CIUDAD DE MÉXICO, a 10 de junio de 2026.- A unas horas de que el balón ruede en el partido inaugural de la Copa Mundial de la FIFA 2026 entre México y Sudáfrica, las autoridades federales, capitalinas y los organizadores del torneo enfrentan un desafío adicional: las movilizaciones y plantones de la Coordinadora Nacional de Trabajadores de la Educación (CNTE), que desde hace varios días mantienen presencia en distintos puntos estratégicos de la Ciudad de México.
En días recientes, elementos de seguridad instalaron cercos y filtros para impedir que contingentes de manifestantes avanzaran hacia el ahora denominado Estadio Ciudad de México, sede del encuentro inaugural. Funcionarios del Gobierno capitalino confirmaron que sostuvieron diálogo con grupos de maestros para evitar que continuaran su marcha hacia el inmueble, argumentando que el recinto requiere condiciones especiales de seguridad ante la cercanía de la inauguración del torneo.
Buscan garantizar la fiesta mundialista
Otro de los puntos de mayor preocupación es el Zócalo capitalino, donde la FIFA instalará su principal Fan Festival para transmitir partidos, ofrecer actividades recreativas y concentrar a miles de aficionados durante las próximas semanas. Sin embargo, la Plaza de la Constitución permanece rodeada por campamentos de la CNTE, así como por vallas metálicas y dispositivos de seguridad, situación que ha generado incertidumbre entre turistas, comerciantes y aficionados.

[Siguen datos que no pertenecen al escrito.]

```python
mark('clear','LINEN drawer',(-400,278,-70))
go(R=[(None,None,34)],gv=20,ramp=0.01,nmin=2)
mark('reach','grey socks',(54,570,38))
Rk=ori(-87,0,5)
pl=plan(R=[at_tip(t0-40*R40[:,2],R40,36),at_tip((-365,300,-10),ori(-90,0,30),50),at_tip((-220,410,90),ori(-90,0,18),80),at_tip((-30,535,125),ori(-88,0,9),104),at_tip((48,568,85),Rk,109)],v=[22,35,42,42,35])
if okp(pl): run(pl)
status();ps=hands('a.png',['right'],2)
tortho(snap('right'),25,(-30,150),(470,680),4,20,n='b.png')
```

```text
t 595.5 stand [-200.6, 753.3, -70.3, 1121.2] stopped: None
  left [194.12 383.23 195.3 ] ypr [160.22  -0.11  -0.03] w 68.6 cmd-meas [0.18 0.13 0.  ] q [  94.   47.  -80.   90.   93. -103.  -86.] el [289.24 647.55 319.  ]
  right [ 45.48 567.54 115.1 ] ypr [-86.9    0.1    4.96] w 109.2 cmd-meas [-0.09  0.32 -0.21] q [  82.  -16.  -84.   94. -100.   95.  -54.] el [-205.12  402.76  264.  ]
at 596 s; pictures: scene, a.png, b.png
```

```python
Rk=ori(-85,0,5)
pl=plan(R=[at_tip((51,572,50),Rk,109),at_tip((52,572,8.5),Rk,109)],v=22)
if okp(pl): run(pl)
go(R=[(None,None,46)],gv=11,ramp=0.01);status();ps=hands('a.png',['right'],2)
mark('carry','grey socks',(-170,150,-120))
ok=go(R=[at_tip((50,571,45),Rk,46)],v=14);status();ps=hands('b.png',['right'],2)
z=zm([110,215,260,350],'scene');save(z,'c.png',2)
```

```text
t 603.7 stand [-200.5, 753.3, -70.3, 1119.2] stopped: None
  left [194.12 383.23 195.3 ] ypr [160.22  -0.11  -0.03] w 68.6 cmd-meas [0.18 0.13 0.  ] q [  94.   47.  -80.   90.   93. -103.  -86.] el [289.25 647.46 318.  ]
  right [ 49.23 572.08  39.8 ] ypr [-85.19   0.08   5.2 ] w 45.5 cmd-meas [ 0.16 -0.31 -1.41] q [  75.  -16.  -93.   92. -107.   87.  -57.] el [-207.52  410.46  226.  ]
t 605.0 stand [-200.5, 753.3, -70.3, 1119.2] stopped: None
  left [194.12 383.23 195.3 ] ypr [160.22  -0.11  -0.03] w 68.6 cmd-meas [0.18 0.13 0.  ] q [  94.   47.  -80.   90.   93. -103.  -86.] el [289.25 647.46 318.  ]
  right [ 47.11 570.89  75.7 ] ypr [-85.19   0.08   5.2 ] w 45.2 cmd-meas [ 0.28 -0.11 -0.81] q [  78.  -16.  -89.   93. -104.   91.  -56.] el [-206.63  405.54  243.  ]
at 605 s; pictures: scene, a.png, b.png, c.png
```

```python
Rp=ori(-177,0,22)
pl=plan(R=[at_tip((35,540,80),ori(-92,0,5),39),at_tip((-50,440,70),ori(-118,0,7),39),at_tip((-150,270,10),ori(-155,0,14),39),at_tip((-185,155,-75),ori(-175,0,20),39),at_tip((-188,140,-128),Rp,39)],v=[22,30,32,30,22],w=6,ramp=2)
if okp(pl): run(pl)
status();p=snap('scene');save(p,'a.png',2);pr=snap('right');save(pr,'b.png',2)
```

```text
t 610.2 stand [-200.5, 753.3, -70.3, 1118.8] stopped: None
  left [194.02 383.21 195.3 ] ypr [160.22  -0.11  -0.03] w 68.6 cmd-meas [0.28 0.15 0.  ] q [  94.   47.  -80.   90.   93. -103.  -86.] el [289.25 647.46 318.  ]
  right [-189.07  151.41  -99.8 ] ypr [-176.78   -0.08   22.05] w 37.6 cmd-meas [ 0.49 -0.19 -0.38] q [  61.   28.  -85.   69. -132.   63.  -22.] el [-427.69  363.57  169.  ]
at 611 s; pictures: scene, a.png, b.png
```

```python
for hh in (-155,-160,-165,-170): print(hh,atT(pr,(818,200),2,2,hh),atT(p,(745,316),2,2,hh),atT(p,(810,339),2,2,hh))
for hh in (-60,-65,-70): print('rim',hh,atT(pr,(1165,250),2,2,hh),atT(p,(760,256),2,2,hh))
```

El Gobierno de la Ciudad de México ha reiterado que el FIFA Fan Fest se llevará a cabo conforme a lo programado y que se mantendrán operativos especiales para garantizar el acceso de los asistentes. Incluso, en los últimos días se reforzó la vigilancia en el Centro Histórico para evitar afectaciones mayores a las actividades relacionadas con el Mundial.
Mundial y protesta en el foco internacional
La coincidencia entre el arranque de la máxima justa futbolística y las protestas magisteriales ha colocado a la capital mexicana bajo los reflectores internacionales. Diversos reportes señalan que la CNTE analiza mantener acciones de presión durante la jornada inaugural, mientras otros colectivos sociales también han anunciado movilizaciones para aprovechar la atención mediática que genera el evento deportivo.
Pese al escenario de tensión, las autoridades capitalinas aseguran que la ceremonia inaugural y el partido entre México y Sudáfrica se desarrollarán con normalidad, apoyadas por un amplio despliegue de seguridad y movilidad. La expectativa es alta, ya que México se convertirá en el primer país en inaugurar tres Copas del Mundo, aunque esta vez la celebración estará acompañada por uno de los conflictos sociales más visibles de los últimos años en la capital del país.